C’est ce que mes éditrices ont épinglé en 4e de couverture de mon livre : « Dans notre société où le débat public semble de plus en plus binaire et manichéen, chacun doit choisir son camp ». Dans ma première partie, je décris une « société du commentaire » où l’on nous somme de réagir à chaud, de nous indigner, dans un cocktail d’émotion brute et de moralisme.
Fianso estime aussi qu’il ne se sent pas légitime d’aborder certains sujets. Kev Adams le rejoint en disant qu’il est parfois gêné par le fait que des artistes donnent leurs opinions politiques à la télévision et que ce n’est pas leur rôle. On pourrait discuter de ces positions et je pense qu’eux-mêmes pourraient les nuancer (!) si on leur laissait l’opportunité de les développer davantage, mais en tout cas ils soulèvent des questions intéressantes quant à ce qu’il est bon d’exprimer publiquement ou pas.
La liberté d’expression ne consiste pas à donner un mégaphone à toutes les opinions, contrairement à ce qu’on voit sur certains plateaux. Cela ne veut certainement pas dire que les artistes ne peuvent pas avoir d’opinion politique et les communiquer, mais qu’il y a une différence entre une opinion documentée et un avis donné vite-fait sur tout et n’importe quoi. Il y a une différence entre une analyse travaillée et un avis lambda, de même qu’il y a une différence entre laisser une personne exprimer ses idées et lui tendre systématiquement le micro en l’encourageant à le faire devant une large audience. D’ailleurs, cela ne vaut pas que pour les artistes ! Il y a de nombreux chroniqueurs politiques, éditorialistes ou autres qui devraient prendre de la graine de ces artistes. C’est une belle leçon d’humilité.
Kev Adams ajoute que pour lui, « on vit dans une société où l’on est constamment divisés » et explique qu’il a envie plutôt d’unir les gens. Cela illustre ce que je développe à propos de la propension au clash et à la culture binaire des débats. Souvent, les débats sont organisés de manière à mettre en scène des personnages archétypiques (pour ne pas dire caricaturaux) de deux camps, pour les faire s’affronter. La position de l’autre fait alors de lui un ennemi ; tout nous oppose.
Michèle Bernier estime quant à elle que l’art peut faire passer des messages différemment. Kev Adams dit être d’accord avec elle, mais le débat est rapidement recentré vers le fait de s’affirmer sur un plateau de télé.
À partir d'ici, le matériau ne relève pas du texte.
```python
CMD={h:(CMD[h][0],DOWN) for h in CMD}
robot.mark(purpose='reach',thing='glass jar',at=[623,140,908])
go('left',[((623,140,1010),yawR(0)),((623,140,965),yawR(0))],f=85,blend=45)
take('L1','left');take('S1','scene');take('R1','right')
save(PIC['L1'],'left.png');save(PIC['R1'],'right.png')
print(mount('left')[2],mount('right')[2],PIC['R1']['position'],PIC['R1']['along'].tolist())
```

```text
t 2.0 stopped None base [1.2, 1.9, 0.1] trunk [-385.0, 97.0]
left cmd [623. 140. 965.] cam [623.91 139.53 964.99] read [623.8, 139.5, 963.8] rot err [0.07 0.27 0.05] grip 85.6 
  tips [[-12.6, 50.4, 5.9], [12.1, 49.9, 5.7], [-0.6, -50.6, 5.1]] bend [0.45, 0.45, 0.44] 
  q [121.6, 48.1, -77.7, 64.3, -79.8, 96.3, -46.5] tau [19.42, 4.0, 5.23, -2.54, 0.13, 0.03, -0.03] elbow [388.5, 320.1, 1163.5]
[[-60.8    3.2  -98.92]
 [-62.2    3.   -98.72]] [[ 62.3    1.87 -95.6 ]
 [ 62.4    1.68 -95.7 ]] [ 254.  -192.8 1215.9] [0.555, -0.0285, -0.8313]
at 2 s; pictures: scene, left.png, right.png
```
On pourrait pourtant discuter de la différence de format qu’il y a entre porter un message « qui touche le coeur des gens » et faire le show dans une arène où il y a des vainqueurs et des vaincus.
Léa Salamé demande à Fianso s’il a peur de perdre une partie du public et relance aussi les artistes sur le plateau sur le fait que « dans les années ’80, les artistes prenaient plus position ». Il serait opportun de fact-checker cette affirmation, parce que des artistes qui prennent position aujourd’hui, j’en connais pas mal (et malheureusement, pas toujours pour le meilleur). Mais passons. Passons aussi sur le fait qu’elle semble réduire la position des artistes présents à la peur de perdre des parts de marché.
Ce qui m’intéresse davantage, c’est la réponse de Fianso :
« Ce n’est pas ça […] En réalité, si là on entamait un sujet, on aurait quoi pour en parler ? 10 minutes, 5 minutes, 15 minutes ? C’est trop peu pour développer une opinion, une théorie ».
Léa Salamé ajoute :
« Et après on vous reprendrait une minute et on mettrait ça sur les réseaux sociaux ».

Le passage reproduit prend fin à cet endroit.